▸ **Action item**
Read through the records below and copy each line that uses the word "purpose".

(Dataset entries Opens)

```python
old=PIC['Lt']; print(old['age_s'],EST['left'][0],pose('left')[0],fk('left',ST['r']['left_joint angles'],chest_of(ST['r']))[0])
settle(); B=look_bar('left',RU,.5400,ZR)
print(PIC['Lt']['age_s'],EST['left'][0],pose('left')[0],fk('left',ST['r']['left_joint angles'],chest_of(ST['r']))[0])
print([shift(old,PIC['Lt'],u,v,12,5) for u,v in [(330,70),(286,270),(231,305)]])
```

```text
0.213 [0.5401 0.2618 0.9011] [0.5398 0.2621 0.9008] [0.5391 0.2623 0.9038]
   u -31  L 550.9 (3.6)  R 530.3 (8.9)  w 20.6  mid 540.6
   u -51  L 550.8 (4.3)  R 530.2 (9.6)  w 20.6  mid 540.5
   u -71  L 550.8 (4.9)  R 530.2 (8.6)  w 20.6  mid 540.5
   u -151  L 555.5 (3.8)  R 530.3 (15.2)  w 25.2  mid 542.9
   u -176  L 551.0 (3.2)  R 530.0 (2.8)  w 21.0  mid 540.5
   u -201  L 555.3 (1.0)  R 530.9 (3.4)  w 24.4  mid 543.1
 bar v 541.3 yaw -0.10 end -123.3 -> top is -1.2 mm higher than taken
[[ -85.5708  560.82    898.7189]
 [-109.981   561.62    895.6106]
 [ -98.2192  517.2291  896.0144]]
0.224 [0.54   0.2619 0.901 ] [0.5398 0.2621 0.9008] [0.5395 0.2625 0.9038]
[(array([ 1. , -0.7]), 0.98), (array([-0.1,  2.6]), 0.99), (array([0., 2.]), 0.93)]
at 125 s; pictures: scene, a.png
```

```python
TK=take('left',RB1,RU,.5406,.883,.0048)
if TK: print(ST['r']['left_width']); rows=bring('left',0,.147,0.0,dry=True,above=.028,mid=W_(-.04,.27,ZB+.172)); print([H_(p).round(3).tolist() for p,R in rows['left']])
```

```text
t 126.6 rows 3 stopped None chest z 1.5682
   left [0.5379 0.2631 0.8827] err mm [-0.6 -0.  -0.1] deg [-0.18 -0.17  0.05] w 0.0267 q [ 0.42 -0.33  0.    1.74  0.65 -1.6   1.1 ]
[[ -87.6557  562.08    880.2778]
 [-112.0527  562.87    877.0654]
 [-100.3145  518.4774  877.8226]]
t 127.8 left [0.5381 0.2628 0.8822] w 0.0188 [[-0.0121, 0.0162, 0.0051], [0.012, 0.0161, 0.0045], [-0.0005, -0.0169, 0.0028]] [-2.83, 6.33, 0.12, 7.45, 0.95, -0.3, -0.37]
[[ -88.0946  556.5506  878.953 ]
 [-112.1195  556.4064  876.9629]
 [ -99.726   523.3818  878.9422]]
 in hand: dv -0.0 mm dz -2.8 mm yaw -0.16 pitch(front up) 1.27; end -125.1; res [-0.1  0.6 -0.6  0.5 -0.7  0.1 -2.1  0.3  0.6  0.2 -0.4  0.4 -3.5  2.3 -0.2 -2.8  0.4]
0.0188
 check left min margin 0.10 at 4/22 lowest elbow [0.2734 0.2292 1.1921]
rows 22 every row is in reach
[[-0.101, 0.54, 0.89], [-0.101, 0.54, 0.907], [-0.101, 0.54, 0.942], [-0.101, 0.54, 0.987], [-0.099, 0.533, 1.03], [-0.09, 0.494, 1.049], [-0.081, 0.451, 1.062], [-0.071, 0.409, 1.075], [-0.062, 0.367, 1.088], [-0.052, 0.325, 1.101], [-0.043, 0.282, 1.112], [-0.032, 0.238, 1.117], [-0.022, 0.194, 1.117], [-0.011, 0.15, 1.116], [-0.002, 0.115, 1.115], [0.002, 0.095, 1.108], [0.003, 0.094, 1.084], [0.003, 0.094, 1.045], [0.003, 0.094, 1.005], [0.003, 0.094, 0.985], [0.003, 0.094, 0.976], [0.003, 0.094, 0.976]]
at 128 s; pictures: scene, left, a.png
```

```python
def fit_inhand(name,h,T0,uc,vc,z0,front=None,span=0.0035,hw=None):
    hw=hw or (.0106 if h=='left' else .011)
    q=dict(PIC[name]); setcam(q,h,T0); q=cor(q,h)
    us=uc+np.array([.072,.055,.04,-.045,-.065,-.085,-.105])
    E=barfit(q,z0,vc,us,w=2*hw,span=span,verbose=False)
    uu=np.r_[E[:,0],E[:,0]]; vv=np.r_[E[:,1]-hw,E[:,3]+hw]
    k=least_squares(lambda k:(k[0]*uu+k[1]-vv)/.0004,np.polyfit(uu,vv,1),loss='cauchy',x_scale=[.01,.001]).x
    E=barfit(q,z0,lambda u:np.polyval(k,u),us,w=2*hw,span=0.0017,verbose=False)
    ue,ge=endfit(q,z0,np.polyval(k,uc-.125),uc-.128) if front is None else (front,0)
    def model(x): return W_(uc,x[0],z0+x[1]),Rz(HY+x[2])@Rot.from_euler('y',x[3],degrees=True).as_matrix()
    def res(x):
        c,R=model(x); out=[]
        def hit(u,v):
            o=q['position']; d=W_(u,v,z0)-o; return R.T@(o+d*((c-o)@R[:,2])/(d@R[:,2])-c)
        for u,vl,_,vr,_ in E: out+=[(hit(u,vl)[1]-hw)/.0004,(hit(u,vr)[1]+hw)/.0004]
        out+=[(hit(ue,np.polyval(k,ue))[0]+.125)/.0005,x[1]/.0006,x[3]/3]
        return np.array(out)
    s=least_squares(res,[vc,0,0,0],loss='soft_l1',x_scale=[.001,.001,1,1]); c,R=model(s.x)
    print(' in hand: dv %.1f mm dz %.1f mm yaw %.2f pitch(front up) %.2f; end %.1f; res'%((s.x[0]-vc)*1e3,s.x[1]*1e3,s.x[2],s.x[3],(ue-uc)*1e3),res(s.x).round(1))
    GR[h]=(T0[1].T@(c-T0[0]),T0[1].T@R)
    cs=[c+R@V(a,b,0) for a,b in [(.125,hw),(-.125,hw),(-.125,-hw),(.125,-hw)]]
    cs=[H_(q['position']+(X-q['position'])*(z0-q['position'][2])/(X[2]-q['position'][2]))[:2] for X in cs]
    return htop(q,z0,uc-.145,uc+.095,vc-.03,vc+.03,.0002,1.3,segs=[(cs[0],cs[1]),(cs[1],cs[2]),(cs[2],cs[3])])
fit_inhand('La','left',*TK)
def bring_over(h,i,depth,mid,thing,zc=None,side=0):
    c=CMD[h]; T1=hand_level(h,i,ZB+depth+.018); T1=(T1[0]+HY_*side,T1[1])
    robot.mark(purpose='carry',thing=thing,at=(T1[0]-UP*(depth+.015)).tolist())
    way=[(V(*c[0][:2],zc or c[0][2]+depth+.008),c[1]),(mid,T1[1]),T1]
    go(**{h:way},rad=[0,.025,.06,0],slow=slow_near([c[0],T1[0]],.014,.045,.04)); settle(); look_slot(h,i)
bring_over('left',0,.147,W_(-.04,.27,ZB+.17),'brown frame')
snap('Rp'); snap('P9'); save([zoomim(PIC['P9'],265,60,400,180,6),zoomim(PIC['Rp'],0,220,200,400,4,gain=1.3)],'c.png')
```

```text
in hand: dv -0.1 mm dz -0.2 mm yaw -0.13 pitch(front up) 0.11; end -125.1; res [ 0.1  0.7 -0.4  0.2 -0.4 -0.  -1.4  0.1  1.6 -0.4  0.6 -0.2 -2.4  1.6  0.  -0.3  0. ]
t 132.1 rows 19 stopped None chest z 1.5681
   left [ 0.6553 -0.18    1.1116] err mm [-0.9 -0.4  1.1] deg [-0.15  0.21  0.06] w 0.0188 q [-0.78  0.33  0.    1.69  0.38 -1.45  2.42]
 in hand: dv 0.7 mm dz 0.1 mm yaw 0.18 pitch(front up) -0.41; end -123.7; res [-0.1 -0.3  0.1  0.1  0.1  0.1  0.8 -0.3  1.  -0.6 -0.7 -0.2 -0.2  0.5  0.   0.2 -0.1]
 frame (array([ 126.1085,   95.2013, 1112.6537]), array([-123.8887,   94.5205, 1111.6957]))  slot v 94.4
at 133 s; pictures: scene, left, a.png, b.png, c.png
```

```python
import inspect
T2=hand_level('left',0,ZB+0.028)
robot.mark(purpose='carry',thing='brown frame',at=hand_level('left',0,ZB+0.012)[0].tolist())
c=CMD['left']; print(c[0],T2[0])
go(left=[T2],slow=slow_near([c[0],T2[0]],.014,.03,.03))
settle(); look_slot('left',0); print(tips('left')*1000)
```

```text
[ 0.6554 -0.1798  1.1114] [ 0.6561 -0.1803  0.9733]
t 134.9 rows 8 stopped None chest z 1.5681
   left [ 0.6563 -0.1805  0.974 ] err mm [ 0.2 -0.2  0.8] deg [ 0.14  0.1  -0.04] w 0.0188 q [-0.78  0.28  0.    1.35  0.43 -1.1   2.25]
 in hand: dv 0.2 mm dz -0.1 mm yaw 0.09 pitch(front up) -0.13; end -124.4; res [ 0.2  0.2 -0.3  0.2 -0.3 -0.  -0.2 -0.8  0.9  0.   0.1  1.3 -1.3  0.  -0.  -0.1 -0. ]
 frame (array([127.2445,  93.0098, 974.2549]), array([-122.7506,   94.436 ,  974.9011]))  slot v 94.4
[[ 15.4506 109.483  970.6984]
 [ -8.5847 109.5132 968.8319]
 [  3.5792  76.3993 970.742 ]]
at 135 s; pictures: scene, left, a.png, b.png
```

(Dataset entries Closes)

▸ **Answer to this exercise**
    robot.mark(purpose='carry',thing=thing,at=(T1[0]-UP*(depth+.015)).tolist())
robot.mark(purpose='carry',thing='brown frame',at=hand_level('left',0,ZB+0.012)[0].tolist())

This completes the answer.